La Riviera Maya. Ou le petit Saint-Tropez des tropiques. Sur fond de yoga, de temazcal (bain de vapeur) et de pseudo écologie.
Et…
Ah je t’entends d’ici : “Eh ben, elle a bien changé, ma Laya, la voilà qui boude la jungle et les marches tropicales pour s’embourgeoiser, remboursez !” Pas vraiment, tu en jugeras sur les photos matinales. Boca Paila conserve un charme hallucinant, préservé presque.
Le matin, on y croise des sportifs aguerris, parfois on y assiste au tournage d’une “tele novela” (ces feuilletons à la sauce “Feux de l’Amour” dont les Mexicains sont ultra friands), à des photos de mode pour des mariages ultra romantiques, le tout au milieu de vacanciers tatoués et dread-lockés. La décontraction y est de mise, ce qui est le summum du snobisme, peut-être.
Il y a deux ans, j’étais tombée sous le charme de ce lieu résolument “tropical” et lié aux vacances insouciantes. Ici, on s’imagine volontiers, à quinze ans, pédalant comme des fous sur des vélos, cédant aux premiers émois adolescents. L’humour se glisse dans plusieurs détails surréalistes, et même le panneau annonçant les gendarmes couchés (ici appelés “Topes”) a subi quelques modifications érotiques.
Aujourd’hui, avec “l’affaire des sargasses”, le quartier en a pris un coup terrible. Plusieurs établissements sont en vente, fermés, ou officiellement en “rénovation” (comprendre : à la rue en attendant un repreneur). C’est le cas de Las Ranitas, un resto que j’adorais et où l’on dégustait la meilleure soupe de poissons du monde (avec une pierre chauffée au fond du bol pour que la soupe reste chaude, et un petit jus de poisson au citron vert à verser dessus, un pur délice, souvenirs-souvenirs !) Aujourd’hui, ils vendent les meubles. Le vigile m’a dit que c’était pour changer le décor, mais ça sent à plein nez l’endroit abandonné.
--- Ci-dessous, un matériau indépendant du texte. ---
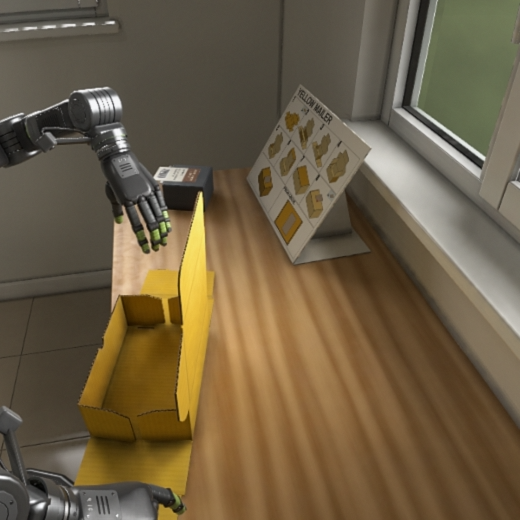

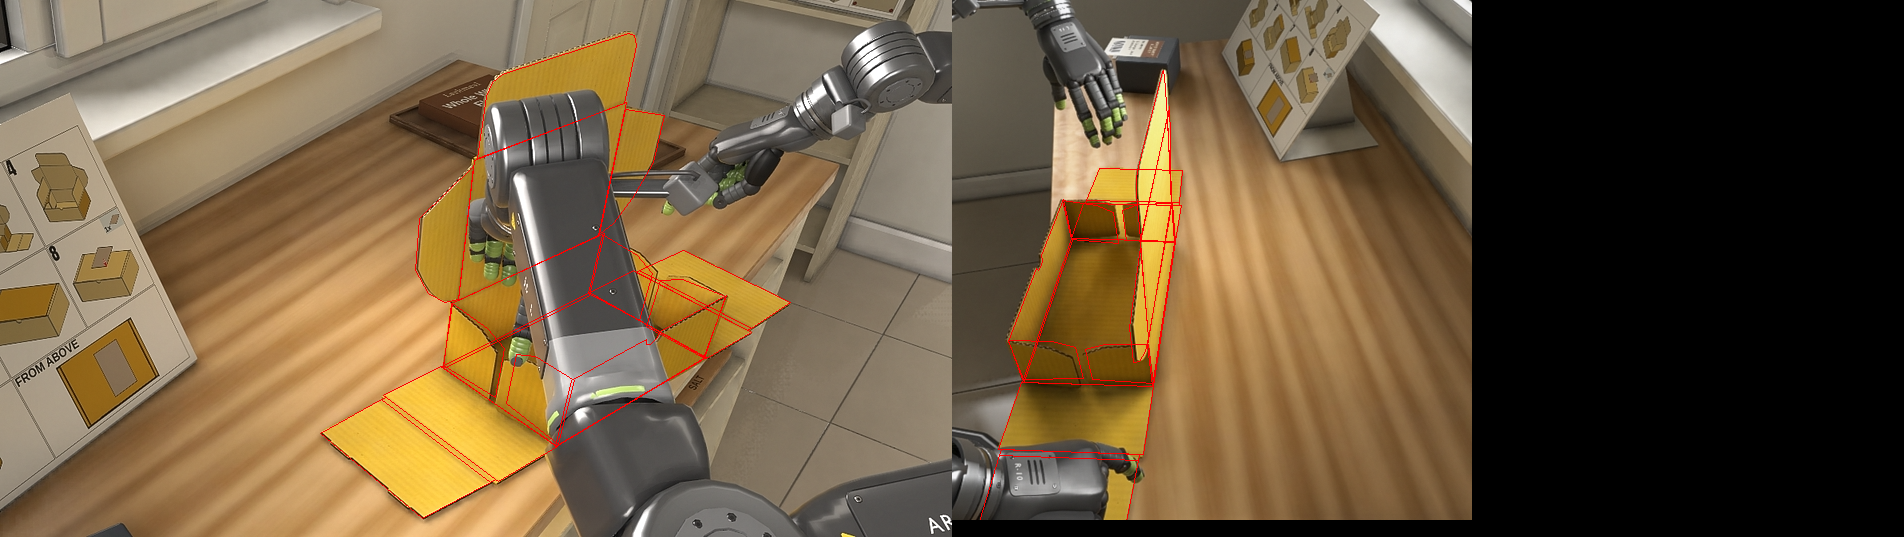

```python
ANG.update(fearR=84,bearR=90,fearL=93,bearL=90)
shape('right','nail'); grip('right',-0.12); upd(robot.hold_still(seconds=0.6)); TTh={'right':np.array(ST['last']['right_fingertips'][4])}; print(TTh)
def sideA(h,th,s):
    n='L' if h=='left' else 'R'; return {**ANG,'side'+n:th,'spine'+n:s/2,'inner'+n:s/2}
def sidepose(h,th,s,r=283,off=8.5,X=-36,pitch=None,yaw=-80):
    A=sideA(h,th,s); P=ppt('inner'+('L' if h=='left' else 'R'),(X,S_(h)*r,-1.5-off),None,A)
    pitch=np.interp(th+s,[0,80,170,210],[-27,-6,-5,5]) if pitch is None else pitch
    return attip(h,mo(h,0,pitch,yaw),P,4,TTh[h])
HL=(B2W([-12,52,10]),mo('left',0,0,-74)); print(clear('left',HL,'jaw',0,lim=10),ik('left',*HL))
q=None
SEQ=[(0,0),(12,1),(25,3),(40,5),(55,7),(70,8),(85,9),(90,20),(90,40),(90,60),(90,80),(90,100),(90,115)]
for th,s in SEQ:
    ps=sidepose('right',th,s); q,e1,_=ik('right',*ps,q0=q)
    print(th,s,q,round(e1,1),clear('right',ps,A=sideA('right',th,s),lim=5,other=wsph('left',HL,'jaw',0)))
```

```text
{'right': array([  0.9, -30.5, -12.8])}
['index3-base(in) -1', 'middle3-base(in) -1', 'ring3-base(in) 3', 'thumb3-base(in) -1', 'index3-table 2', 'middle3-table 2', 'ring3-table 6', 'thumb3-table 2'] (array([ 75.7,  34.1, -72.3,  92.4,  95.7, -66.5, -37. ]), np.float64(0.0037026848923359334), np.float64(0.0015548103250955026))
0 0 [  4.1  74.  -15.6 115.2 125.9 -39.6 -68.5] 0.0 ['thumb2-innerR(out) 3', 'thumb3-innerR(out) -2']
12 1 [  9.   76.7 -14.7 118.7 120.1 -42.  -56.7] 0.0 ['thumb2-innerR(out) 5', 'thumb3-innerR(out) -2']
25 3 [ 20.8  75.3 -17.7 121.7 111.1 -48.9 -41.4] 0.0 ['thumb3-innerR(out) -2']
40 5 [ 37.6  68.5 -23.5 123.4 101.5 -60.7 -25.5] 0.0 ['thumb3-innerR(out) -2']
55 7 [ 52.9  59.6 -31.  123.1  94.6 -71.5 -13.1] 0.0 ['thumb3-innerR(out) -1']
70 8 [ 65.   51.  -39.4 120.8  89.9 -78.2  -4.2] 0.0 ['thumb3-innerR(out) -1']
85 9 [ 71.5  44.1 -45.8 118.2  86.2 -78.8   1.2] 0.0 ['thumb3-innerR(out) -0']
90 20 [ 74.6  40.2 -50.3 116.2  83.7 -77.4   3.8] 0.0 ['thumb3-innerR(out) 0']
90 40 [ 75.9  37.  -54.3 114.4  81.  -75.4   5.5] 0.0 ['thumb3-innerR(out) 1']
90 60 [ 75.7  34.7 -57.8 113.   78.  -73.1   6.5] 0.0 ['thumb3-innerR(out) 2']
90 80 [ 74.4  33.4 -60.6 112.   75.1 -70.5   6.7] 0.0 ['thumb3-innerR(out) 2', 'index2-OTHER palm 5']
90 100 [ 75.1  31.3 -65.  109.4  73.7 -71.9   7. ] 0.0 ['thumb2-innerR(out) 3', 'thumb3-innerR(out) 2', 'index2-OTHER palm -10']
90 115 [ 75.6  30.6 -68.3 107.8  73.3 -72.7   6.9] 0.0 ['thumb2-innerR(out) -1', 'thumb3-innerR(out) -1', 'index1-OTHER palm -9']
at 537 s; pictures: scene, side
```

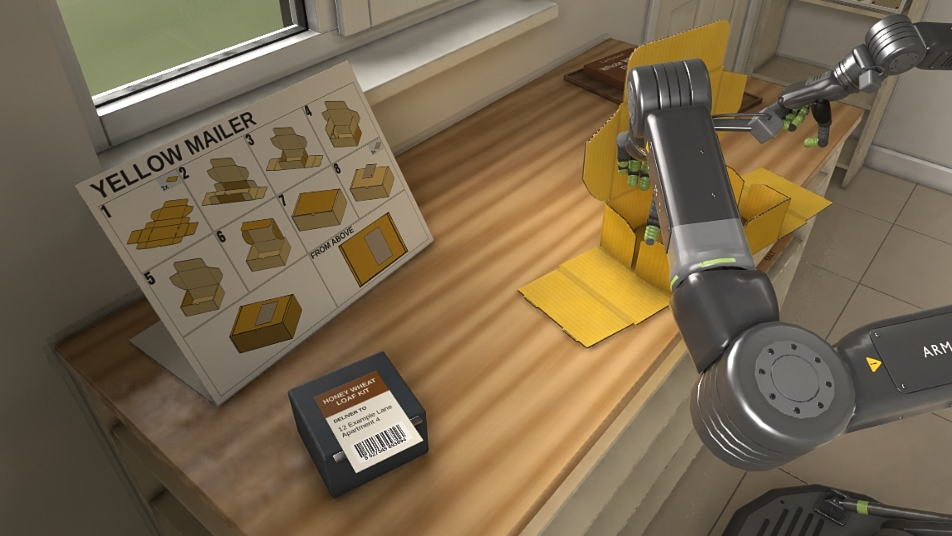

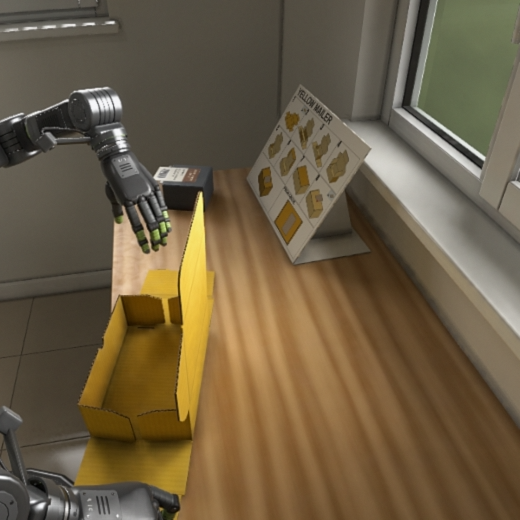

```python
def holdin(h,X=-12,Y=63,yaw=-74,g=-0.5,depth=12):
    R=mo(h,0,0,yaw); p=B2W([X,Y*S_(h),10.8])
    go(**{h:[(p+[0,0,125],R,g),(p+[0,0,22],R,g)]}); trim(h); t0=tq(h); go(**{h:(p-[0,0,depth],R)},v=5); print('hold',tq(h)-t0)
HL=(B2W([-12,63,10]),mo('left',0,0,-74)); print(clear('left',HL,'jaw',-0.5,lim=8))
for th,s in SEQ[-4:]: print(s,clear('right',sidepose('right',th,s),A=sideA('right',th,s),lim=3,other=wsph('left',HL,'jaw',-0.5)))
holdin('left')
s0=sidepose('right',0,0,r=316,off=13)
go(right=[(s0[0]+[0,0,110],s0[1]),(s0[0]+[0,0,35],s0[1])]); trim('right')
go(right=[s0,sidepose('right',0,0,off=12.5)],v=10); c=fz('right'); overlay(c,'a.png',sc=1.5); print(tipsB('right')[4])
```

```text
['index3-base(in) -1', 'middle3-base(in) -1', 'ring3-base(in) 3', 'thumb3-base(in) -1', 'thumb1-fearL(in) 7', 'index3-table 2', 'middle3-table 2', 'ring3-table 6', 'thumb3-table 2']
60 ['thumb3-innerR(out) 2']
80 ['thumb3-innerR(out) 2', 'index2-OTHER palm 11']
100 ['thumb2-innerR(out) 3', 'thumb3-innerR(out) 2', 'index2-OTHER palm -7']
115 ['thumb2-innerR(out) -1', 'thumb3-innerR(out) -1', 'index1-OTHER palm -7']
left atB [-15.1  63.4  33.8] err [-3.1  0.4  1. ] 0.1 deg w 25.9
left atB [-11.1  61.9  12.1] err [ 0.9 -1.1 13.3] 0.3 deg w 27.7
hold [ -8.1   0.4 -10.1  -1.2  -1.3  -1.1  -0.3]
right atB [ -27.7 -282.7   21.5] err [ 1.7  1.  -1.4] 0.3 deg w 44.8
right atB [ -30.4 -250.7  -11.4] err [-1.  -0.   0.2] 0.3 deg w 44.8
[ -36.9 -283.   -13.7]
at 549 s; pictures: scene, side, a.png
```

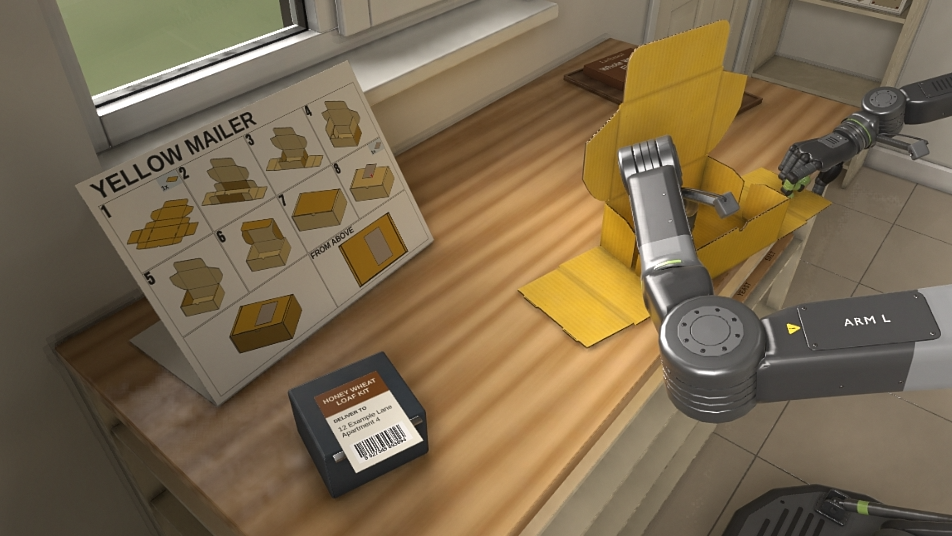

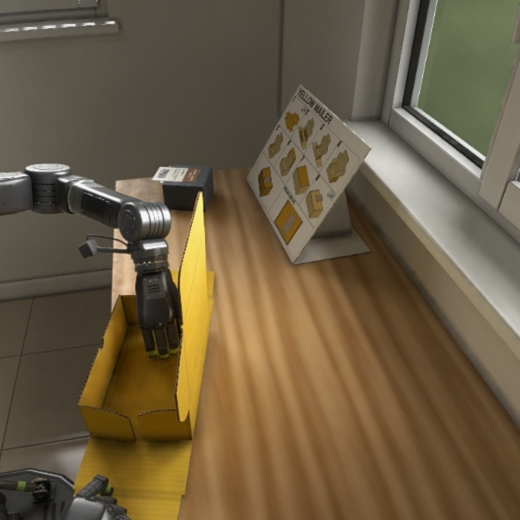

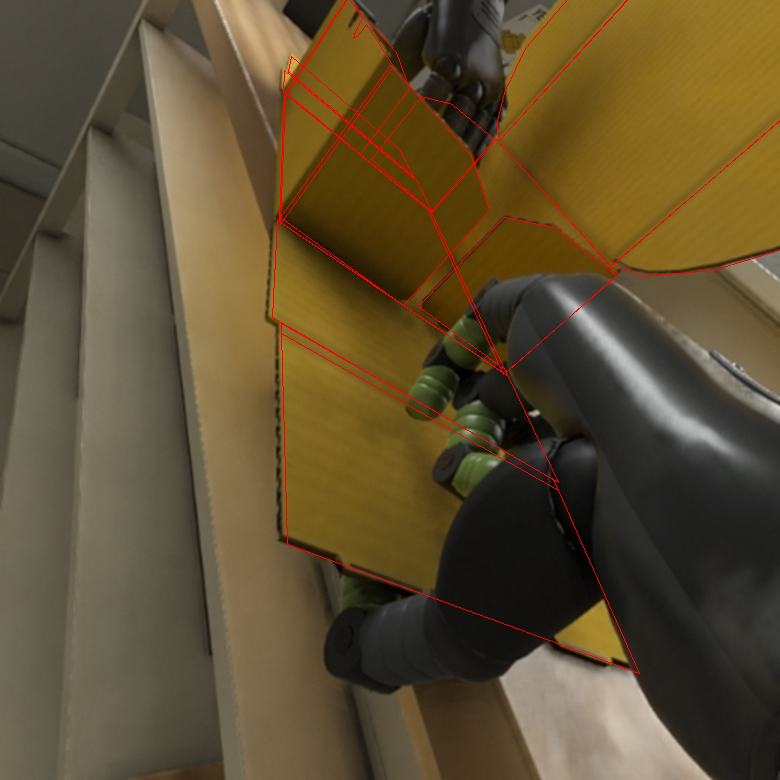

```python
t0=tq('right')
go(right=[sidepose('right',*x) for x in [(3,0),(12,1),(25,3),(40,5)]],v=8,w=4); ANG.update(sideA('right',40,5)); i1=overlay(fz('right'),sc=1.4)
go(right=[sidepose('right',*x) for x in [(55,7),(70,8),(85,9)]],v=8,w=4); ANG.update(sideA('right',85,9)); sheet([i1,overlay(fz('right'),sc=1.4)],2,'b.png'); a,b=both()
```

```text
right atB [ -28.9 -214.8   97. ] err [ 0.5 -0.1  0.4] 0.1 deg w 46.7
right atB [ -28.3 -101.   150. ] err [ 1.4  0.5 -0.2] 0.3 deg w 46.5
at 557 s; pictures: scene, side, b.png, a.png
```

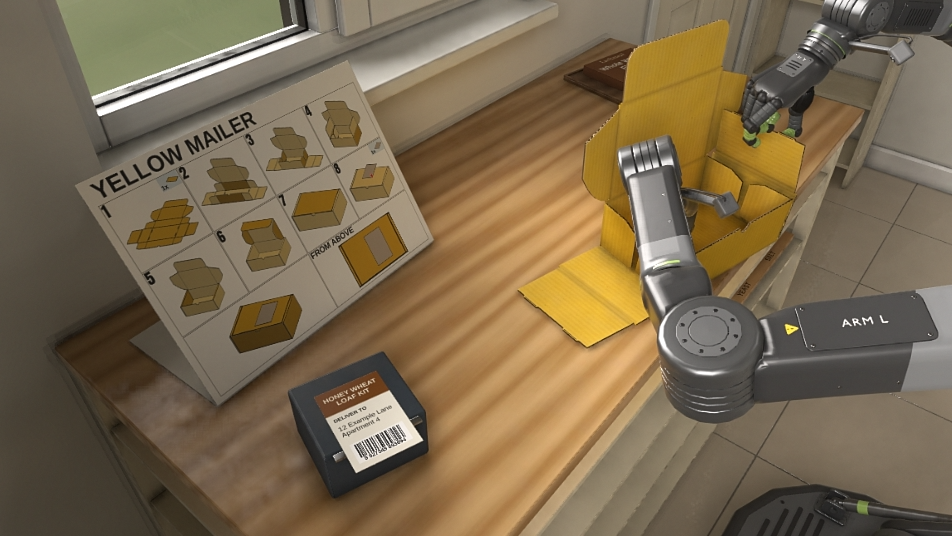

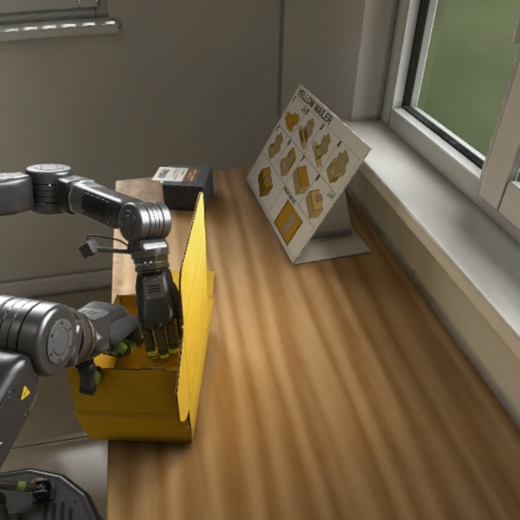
Donc, amigo investisseur qui souhaite miser sur le retour du turquoise, un de ces quatre, paradis à vendre !
Sinon, en route, on croise ici un paon qui fait la roue, là des iguanes, ou des écureuils, et même un âne. Il y a des maisons aux couleurs folles (ça, c’est pour ceux qui se moquent de ma voiture jaune ! Je n’ai cité personne !), rose vif ou violettes, des peintures excentriques, des reproductions de Chac Mool, des sculptures. Tout cela en plein milieu de la jungle et des cocotiers. Un mélange hétéroclite de styles qui finit par être joli.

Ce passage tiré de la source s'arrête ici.